In the report, the CDC reported that from 2006 to 2010, excessive alcohol intake could be tied to nearly 88,000 deaths per year within the U.S. In 2006, alcohol was responsible for $224 billion in economic costs. In order to assess the situation now, the researchers analyzed survey answers that came from 44 states and the District of Columbia (DC). The survey was distributed from August 1 to December 31, 2011 and focused on patient-doctor communication levels in regards to alcohol reported by the patients. The researchers examined 166,753 adults.

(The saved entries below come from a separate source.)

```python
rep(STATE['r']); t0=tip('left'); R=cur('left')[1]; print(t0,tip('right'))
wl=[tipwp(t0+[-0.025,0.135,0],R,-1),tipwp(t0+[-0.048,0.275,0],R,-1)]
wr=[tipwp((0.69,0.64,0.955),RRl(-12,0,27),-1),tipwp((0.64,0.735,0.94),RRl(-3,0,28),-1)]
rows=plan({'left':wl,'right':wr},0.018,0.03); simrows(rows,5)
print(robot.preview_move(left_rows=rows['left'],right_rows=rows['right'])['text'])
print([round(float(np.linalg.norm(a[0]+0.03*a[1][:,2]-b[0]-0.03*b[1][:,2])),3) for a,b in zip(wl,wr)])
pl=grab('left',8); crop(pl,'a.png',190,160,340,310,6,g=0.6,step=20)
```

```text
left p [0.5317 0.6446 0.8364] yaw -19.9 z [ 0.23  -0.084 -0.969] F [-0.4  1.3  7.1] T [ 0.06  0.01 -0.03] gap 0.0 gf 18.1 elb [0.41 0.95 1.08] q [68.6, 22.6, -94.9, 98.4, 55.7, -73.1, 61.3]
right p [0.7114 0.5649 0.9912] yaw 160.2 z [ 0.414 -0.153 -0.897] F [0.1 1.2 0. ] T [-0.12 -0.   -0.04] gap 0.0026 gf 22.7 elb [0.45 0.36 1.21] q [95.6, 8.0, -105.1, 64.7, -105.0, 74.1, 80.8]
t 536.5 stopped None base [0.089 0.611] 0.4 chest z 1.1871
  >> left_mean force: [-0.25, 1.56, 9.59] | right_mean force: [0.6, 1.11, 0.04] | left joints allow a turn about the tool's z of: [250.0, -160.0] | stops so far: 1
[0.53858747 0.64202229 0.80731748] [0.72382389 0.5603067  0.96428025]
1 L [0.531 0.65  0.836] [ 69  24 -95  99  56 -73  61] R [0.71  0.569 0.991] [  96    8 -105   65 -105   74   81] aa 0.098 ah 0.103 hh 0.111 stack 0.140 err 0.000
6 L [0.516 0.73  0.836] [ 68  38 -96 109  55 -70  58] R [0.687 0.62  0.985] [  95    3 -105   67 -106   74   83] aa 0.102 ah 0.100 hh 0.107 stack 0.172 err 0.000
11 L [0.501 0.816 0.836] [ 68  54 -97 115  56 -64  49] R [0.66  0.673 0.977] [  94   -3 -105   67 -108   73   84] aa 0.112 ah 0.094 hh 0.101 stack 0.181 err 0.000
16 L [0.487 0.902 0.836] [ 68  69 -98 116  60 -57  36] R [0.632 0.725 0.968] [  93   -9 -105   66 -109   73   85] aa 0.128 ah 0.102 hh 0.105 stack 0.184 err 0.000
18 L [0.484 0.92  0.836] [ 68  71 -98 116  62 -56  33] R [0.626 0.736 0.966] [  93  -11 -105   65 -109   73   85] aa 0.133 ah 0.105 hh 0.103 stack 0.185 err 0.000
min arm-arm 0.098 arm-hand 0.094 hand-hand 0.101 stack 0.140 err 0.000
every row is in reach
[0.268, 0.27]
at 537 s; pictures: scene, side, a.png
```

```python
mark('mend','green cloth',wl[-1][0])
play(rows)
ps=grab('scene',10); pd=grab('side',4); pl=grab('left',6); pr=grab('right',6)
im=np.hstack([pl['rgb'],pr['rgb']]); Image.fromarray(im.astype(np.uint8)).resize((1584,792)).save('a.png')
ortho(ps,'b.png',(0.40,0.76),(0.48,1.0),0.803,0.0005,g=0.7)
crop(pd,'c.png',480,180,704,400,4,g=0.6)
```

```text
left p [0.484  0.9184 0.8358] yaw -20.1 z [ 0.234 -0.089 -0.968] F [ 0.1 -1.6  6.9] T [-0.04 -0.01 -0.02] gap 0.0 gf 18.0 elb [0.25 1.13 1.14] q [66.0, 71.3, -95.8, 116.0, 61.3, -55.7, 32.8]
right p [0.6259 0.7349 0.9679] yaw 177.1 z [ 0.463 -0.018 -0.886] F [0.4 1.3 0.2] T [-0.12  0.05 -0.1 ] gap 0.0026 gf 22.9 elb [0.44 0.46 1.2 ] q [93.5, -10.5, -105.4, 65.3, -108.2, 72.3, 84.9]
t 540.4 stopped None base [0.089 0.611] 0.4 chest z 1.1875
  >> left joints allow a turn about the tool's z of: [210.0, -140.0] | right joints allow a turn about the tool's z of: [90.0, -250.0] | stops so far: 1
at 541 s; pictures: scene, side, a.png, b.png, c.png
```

They found that overall, 15.7 percent of the people stated that they had talked with their doctors about alcohol use. For drinkers, that percentage was 17.4 and for binge drinkers, it was 25.4. The researchers found that people between 18- and 24-years-old had the highest rate when it came to doctor-patient communication about alcohol. Roughly 27.9 percent of this age group talked with a health professional about alcohol within the past year. Only 13.4 percent of binge drinkers did so within the same time frame. The CDC stressed the importance for doctors to take 10 or 15 minutes and have this conversation.
"It may be going from six drinks on a Friday night to three or four," Frieden said. "It might mean spacing them out, or having something to drink besides alcohol."
The data were published in the CDC's Morbidity and Mortality Weekly Report.